Pilih jpeg atau format lainnya yang Anda inginkan (mendukung lebih dari 200 format)
Tunggu proses konversi selesai dan Anda dapat mengunduh jpeg setelahnya
Tentang format
IPL (IPLab) adalah format gambar ilmiah yang dikembangkan oleh Scanalytics (kemudian diakuisisi oleh BD Biosciences) untuk perangkat lunak analisis gambar ilmiah IPLab mereka, yang pertama kali dirilis sekitar tahun 1988. Format ini dirancang untuk menyimpan data mikroskopi dan pencitraan ilmiah dengan presisi dan metadata yang diperlukan untuk analisis kuantitatif dalam penelitian biologi dan biomedis. File IPL mendukung beberapa tipe data termasuk bilangan bulat unsigned 8-bit dan 16-bit, bilangan bulat signed 16-bit, dan nilai piksel floating-point 32-bit, mengakomodasi jangkauan dinamis luas yang dihasilkan oleh mikroskop fluoresensi, kamera CCD, dan instrumen pencitraan ilmiah lainnya. Format ini menangani dataset multi-dimensi termasuk Z-stack (seri fokus melalui spesimen), urutan time-lapse, dan akuisisi fluoresensi multi-kanal di mana setiap kanal menangkap emisi dari probe fluoresens yang berbeda. File IPL menyertakan header dengan dimensi gambar, tipe data, jumlah bidang, kalibrasi spasial (konversi piksel-ke-mikrometer), dan metadata akuisisi dari sistem mikroskop. Salah satu keunggulannya adalah integritas kuantitatif: tidak seperti format fotografis yang menerapkan koreksi gamma, kompresi, atau transformasi ruang warna, IPL mempertahankan nilai intensitas linier mentah dari detektor, memastikan bahwa pengukuran intensitas fluoresensi, densitas optik, atau jumlah partikel yang dilakukan pada data gambar berkorespondensi langsung dengan besaran fisik yang diukur. Peran format ini dalam komunitas mikroskopi merupakan pertimbangan praktis lainnya: IPLab banyak digunakan di laboratorium biologi sel, neurosains, dan patologi sepanjang tahun 1990-an dan 2000-an, dan dataset IPL yang diarsipkan dari penelitian yang dipublikasikan tetap bernilai ilmiah. File IPL dapat dibaca oleh ImageJ/FIJI, Bio-Formats, dan ImageMagick.
JPEG adalah salah satu format gambar yang paling banyak digunakan dalam komputasi, distandarisasi oleh Joint Photographic Experts Group dan diterbitkan sebagai ISO/IEC 10918-1 pada September 1992. Ekstensi .jpeg secara fungsional identik dengan .jpg — keduanya berisi data gambar terkompresi JPEG yang sama dalam pembungkus JFIF atau Exif. Format ini menerapkan kompresi lossy menggunakan discrete cosine transform (DCT): gambar dibagi menjadi blok piksel 8x8, ditransformasikan menjadi koefisien frekuensi, dikuantisasi untuk membuang informasi yang secara visual kurang signifikan, dan dikodekan entropy untuk penyimpanan.

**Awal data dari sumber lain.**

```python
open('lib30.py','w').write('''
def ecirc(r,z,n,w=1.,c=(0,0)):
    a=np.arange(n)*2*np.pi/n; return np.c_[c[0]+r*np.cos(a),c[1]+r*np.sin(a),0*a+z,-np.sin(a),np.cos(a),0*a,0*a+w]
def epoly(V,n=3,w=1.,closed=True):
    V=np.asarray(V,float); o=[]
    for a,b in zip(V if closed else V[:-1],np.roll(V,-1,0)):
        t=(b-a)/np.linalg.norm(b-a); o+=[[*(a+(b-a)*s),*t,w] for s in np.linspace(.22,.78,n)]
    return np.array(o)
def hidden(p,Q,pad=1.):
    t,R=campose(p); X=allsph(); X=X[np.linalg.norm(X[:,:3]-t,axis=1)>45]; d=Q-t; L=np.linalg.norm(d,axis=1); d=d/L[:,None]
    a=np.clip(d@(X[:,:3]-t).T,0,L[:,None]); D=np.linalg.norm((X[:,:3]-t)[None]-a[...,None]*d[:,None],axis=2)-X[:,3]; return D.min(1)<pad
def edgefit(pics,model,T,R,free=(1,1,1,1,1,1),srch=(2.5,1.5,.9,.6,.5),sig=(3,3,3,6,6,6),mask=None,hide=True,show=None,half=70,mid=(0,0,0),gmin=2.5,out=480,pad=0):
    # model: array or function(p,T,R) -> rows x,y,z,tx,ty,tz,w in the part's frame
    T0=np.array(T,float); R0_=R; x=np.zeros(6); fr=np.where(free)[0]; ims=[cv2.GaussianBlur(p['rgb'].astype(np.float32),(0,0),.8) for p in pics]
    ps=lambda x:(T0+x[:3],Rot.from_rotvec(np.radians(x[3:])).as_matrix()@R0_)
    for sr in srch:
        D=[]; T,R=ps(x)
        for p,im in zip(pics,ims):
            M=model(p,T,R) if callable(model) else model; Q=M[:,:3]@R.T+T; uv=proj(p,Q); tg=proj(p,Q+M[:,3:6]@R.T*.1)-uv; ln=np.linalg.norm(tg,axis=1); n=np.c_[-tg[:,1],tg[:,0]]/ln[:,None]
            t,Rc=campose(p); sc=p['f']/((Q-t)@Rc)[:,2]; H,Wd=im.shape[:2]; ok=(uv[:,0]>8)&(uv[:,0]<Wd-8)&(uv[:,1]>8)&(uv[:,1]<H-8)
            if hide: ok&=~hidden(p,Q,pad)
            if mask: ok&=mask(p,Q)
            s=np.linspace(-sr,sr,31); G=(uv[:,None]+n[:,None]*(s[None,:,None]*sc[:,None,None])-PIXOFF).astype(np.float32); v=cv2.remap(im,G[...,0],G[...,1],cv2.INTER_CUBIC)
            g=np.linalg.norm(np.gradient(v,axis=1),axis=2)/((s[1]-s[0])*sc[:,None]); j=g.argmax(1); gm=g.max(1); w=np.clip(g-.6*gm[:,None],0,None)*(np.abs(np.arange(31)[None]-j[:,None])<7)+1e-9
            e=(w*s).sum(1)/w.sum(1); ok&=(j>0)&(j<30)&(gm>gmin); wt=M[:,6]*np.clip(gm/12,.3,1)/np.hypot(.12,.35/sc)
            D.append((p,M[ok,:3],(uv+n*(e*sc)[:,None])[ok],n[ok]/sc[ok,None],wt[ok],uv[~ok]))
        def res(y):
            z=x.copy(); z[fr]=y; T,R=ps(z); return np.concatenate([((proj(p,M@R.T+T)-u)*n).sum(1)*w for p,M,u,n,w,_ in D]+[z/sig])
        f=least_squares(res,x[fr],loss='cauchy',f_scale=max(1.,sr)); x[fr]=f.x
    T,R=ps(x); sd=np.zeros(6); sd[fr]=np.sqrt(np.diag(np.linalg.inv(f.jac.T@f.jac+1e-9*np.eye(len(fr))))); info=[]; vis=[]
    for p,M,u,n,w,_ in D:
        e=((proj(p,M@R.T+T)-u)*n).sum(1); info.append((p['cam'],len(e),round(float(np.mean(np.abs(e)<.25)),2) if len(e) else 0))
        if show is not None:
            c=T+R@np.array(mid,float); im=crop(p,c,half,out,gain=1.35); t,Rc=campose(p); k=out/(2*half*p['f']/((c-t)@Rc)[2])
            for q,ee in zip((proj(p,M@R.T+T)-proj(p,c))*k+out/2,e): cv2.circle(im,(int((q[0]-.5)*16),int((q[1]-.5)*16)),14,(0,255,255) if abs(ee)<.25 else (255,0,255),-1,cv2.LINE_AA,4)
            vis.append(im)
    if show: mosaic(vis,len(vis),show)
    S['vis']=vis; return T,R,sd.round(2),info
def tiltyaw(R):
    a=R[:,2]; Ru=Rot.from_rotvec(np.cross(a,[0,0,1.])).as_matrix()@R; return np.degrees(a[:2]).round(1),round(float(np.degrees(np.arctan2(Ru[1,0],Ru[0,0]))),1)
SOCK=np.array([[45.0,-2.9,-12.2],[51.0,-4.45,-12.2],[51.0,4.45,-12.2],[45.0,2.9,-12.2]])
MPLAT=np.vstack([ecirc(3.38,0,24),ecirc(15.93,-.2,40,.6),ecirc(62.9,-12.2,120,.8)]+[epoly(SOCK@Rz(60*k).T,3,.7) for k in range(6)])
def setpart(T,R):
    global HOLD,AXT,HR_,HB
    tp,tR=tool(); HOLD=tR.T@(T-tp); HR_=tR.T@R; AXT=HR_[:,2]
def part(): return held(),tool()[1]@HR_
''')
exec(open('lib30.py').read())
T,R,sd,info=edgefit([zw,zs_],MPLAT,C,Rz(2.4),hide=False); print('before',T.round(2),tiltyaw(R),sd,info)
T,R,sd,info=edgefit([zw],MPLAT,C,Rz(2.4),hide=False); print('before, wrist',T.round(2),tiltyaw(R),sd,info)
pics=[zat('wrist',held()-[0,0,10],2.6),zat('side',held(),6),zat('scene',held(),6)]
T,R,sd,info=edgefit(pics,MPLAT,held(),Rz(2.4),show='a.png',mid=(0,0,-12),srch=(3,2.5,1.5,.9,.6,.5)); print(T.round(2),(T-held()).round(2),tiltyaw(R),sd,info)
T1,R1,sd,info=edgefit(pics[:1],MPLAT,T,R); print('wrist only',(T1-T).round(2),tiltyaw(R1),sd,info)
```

Pertukaran antara kualitas dan ukuran dapat dipilih pengguna, dengan pengaturan umum menghasilkan file 10-20 kali lebih kecil dari aslinya yang tidak terkompresi pada kualitas yang dapat diterima secara visual. JPEG mendukung grayscale 8-bit dan warna 24-bit, dengan metadata Exif yang membawa pengaturan kamera, koordinat GPS, timestamp, dan thumbnail. Salah satu keunggulannya adalah universalitas absolut — JPEG dapat dibaca oleh setiap penampil gambar, browser web, sistem operasi, kamera, ponsel, dan printer yang diproduksi dalam tiga dekade terakhir, menjadikannya format paling aman untuk berbagi gambar fotografi dengan penerima mana pun. Kompresi yang efisien untuk konten fotografi continuous-tone merupakan kekuatan inti lainnya: JPEG secara konsisten menghasilkan file yang ringkas dari sensor kamera dan pemandangan dunia nyata di mana gradien warna halus mendominasi. Meskipun format baru seperti WebP dan AVIF mencapai rasio kompresi yang lebih baik, basis instalasi JPEG begitu luas sehingga tetap menjadi output default kamera digital dan format gambar paling umum di web.